Are old family canning recipes safe to use today?+
Often not. USDA processing times were updated in 1988 and again in 2009 based on improved food safety data. Many recipes from before 1988 use shorter processing times that fail to inactivate harmful organisms reliably. Open kettle canning (just pouring hot food into jars and letting them seal as they cool) was once common and is now considered unsafe for any food except jams and jellies with high sugar content. Use modern USDA or Ball Blue Book guidelines.
What happens if my jars do not seal properly?+
Unsealed jars must be refrigerated and used within a week, or reprocessed within 24 hours with a new lid (not a reused one). A failed seal usually shows up as a lid that flexes when pressed in the center. Properly sealed lids are concave and do not move.
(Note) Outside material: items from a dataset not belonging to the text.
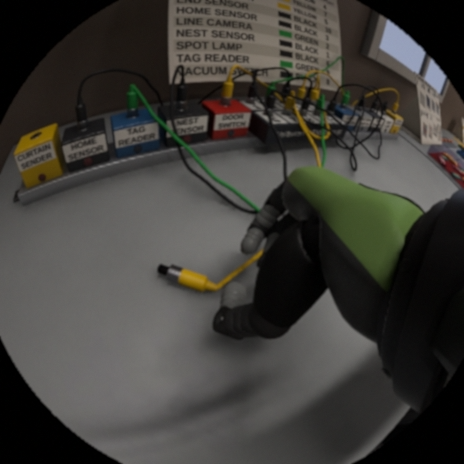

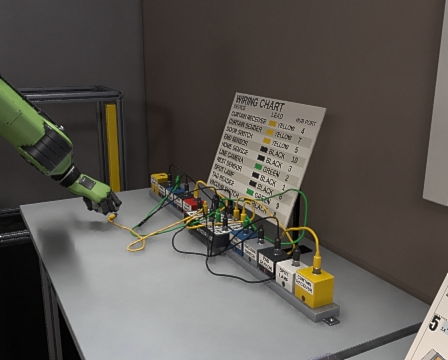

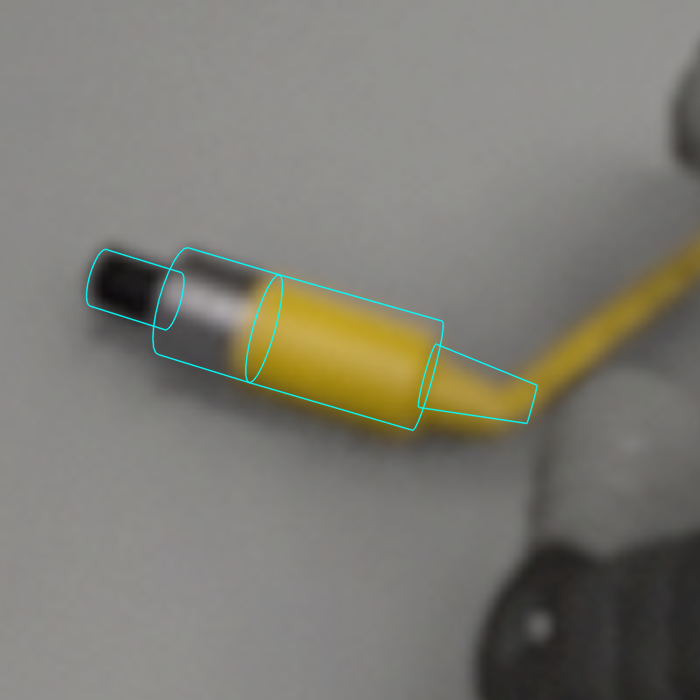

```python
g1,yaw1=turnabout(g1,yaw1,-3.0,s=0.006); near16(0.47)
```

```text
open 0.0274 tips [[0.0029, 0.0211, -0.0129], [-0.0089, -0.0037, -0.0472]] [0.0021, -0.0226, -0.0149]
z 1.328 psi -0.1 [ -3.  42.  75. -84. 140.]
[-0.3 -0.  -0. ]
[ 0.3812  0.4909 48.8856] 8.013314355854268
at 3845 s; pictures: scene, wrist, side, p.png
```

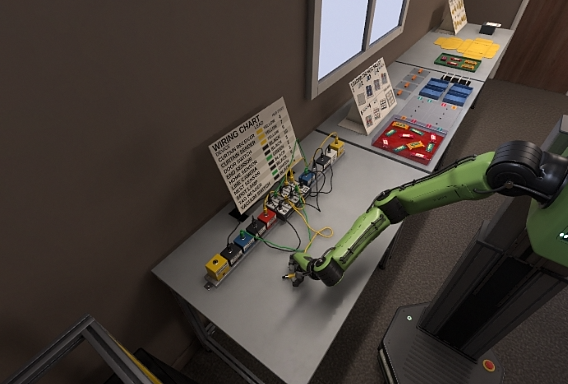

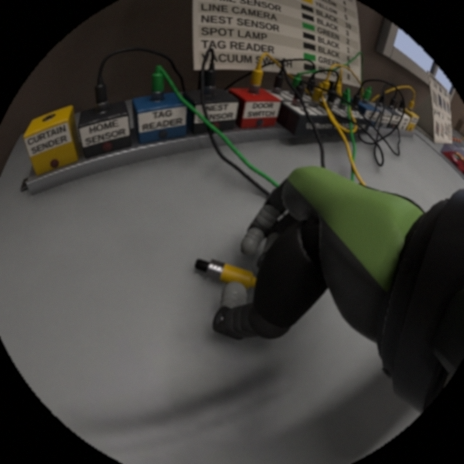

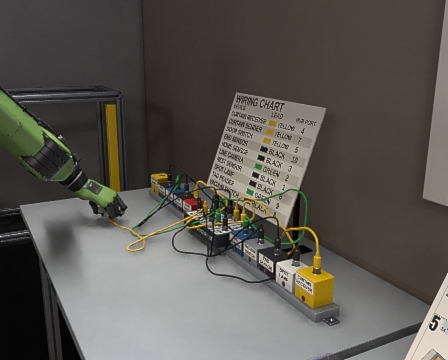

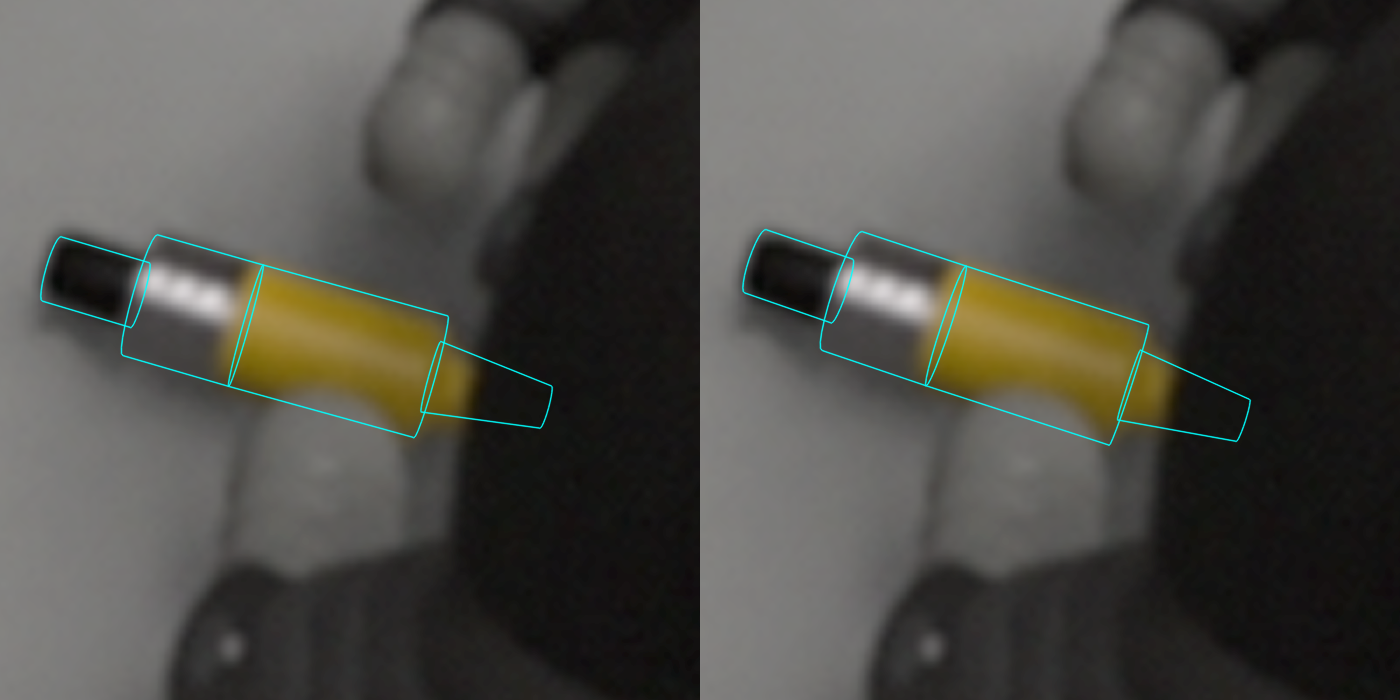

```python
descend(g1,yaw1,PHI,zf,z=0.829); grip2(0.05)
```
Reprocessing requires emptying the jar, reheating the contents to a boil, putting them in a clean hot jar with a fresh lid, and running the full processing time over again.
How long does home canned food actually last?+
USDA guidance says best quality within one year, though properly processed and sealed canned goods often remain safe for two to three years if stored in a cool, dark, dry place. Quality degradation (color, texture, flavor) happens before safety degradation. Throw away any jar with a broken seal, bulging lid, off odor, mold, cloudy liquid (in clear products), or active bubbling, regardless of how recently it was canned.